El suicida, en vez de buscar los
lugares más solitarios y sombríos, o encerrarse en su habitación, como hoy
sucede, para poner fin a su existencia, elegirá el seno de la sociedad
capitalista; y en medio de la orgía y del festín de los privilegiados; allí
donde éstos se entregan a sus goces y a sus placeres, indiferentes al dolor
ajeno, hará vibrar la nota lúgubre, recordando a aquellos insensatos que están
cometiendo un crimen de lesa humanidad, y que esas riquezas que tan locamente
disipan con tan ostentosa prodigalidad, están amasadas con el sudor y la sangre
de los infelices productores y regadas también con sus lágrimas.
Que esto no sólo puede y deba ocurrir
dado el estado de la sociedad, sino que, aquí y allí ya ha sido causa de
tragedias terribles, no es un secreto para nadie.
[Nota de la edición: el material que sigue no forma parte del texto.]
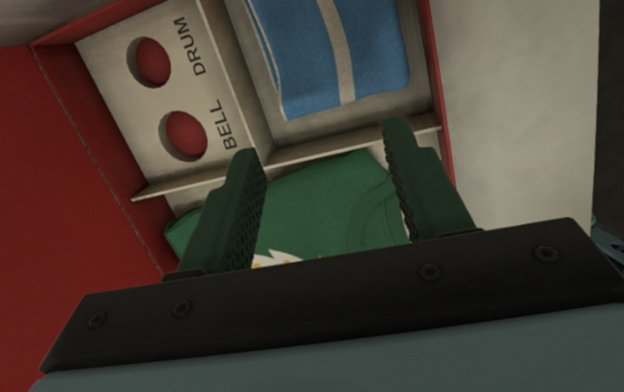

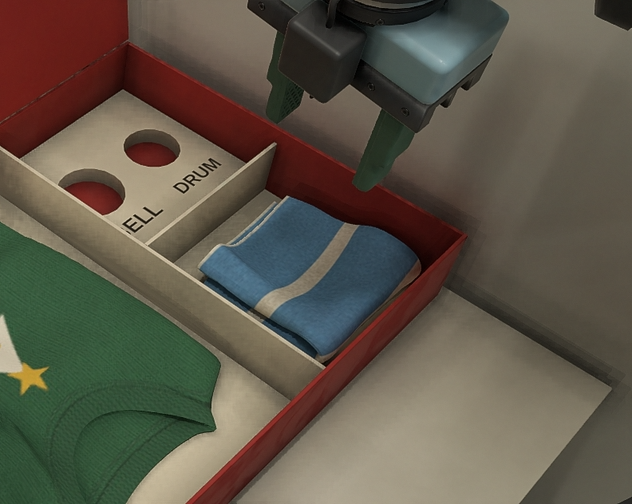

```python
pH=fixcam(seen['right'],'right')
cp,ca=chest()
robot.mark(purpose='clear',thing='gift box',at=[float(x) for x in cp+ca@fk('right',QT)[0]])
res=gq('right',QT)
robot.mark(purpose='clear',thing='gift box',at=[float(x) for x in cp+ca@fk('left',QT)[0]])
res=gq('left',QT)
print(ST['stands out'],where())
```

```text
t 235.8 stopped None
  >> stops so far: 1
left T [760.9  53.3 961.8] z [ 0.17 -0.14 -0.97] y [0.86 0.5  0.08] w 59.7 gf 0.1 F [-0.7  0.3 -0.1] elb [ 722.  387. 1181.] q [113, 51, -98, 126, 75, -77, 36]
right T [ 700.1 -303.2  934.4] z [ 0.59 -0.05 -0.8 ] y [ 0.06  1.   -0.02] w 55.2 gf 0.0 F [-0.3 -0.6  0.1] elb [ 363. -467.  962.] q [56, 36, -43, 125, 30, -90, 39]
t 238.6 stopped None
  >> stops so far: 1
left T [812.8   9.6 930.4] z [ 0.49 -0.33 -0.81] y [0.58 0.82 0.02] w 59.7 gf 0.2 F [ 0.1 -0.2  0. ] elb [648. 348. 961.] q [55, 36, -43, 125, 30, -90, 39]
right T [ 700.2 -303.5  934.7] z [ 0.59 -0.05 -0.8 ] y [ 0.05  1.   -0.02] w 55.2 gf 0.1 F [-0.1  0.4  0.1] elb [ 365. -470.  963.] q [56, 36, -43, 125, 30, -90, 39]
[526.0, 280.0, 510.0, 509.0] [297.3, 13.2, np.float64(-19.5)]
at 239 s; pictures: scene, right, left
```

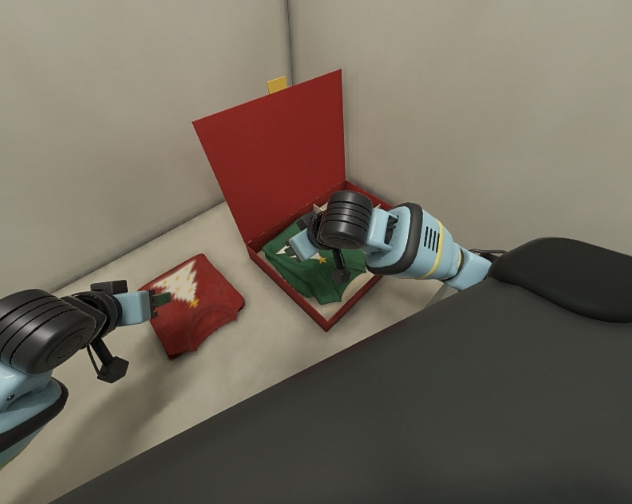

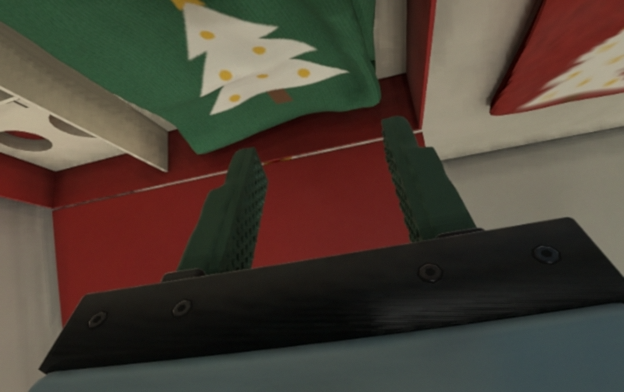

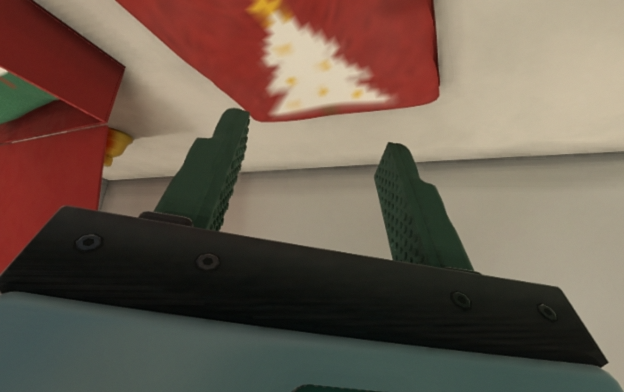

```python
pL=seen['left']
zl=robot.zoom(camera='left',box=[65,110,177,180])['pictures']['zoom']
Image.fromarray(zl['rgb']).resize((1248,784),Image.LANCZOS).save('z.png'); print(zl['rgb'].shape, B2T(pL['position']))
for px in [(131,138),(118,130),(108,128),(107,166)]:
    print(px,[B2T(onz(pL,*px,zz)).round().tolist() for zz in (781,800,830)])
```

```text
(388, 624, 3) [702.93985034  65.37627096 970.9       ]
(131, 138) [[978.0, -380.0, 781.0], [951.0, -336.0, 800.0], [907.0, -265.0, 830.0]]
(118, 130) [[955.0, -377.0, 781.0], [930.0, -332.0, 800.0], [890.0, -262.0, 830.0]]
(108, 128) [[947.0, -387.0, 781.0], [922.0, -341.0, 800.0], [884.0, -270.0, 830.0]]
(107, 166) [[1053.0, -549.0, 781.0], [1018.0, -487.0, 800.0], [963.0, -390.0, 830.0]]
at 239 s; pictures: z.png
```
Al trabajar, por
consiguiente, porque con motivo de la contribución de sangre, la cuestión
social se plantee, si tenemos en primer término el interés del obrero, del
esclavo del salario a la vista, abrigamos al mismo tiempo la firme creencia y
la profunda convicción de que, el cambio, ha de ser útil y provechoso para
todos. ¿Acaso no se ven entre los que parecen haber resuelto el problema de la
felicidad, cosas que horrorizan? Los hijos que desean la muerte de sus padres,
¿no son moneda corriente, tratándose de la alta burguesía? Hermanos que
pleitean con hermanos y hasta hijos que hacen lo mismo con sus madres, se
encuentran en esta sociedad a cada paso.
A todos por igual alcanzará la
redención, porque todos la necesitan; desde la infeliz obrera que contrae la
tisis algodonera, encerrada entre los muros de las grandes fábricas, hasta esas
desgraciadas a quienes el dinero las ha hecho caer en el lazo tendido por el
egoísmo y la ambición, y que, cual la luciérnaga, al brillo de su luz han
debido su eterna desgracia y su ruina, viéndose condenadas a vivir con un
miserable que, aparentando querer conquistar su corazón, sólo acudía atraído
por el oro. O esas criaturas infelices, que por librar a los suyos de la
miseria negra se han sacrificado, con verdadero heroísmo, entregando su cuerpo
al mejor postor, como se vende la res en el mercado, y renunciando para siempre
a las satisfacciones y goces naturales.
Así como en los parajes húmedos y
sombríos se desarrollan y propagan los microbios del tétano y de otras muchas
enfermedades, a la sombra maléfica del sistema capitalista nacen y crecen las
más bajas y ruines pasiones, y los más groseros y despreciables sentimientos.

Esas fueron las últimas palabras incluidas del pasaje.